Fine-Grained Parcellation of Brain Connectivity Improves Differentiation of States of Consciousness During Graded Propofol Sedation

Abstract

Conscious perception relies on interactions between spatially and functionally distinct modules of the brain at various spatiotemporal scales. These interactions are altered by anesthesia, an intervention that leads to fading consciousness. Relatively little is known about brain functional connectivity and its anesthetic modulation at a fine spatial scale. Here, we used functional imaging to examine propofol-induced changes in functional connectivity in brain networks defined at a fine-grained parcellation based on a combination of anatomical and functional features. Fifteen healthy volunteers underwent resting-state functional imaging in wakeful baseline, mild sedation, deep sedation, and recovery of consciousness.

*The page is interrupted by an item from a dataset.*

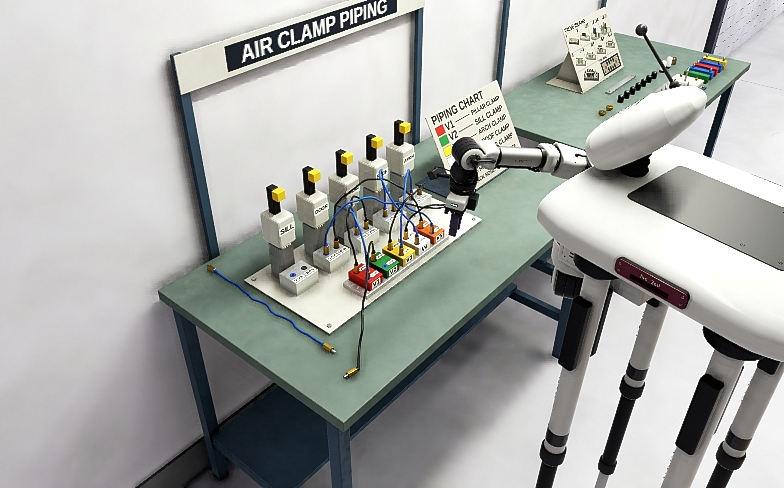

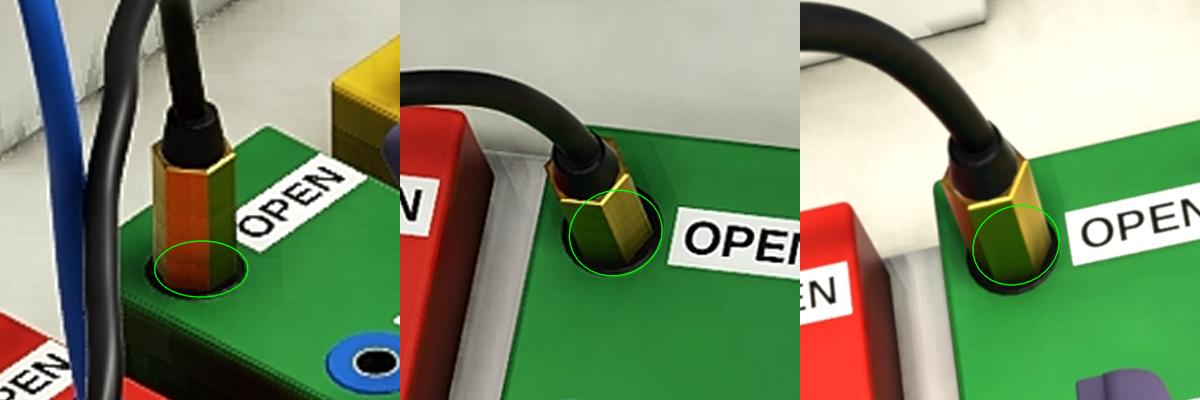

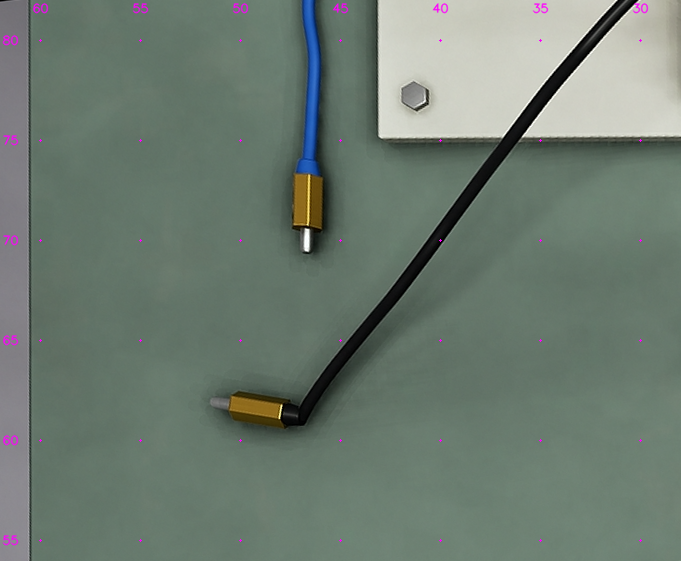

Compared with wakeful baseline, propofol produced widespread, dose-dependent functional connectivity changes that scaled with the extent to which consciousness was altered. The dominant changes in connectivity were associated with the frontal lobes. By examining node pairs that demonstrated a trend of functional connectivity change between wakefulness and deep sedation, quadratic discriminant analysis differentiated the states of consciousness in individual participants more accurately at a fine-grained parcellation (e.g., 2000 nodes) than at a coarse-grained parcellation (e.g., 116 anatomical nodes). Our study suggests that defining brain networks at a high granularity may provide a superior imaging-based distinction of the graded effect of anesthesia on consciousness.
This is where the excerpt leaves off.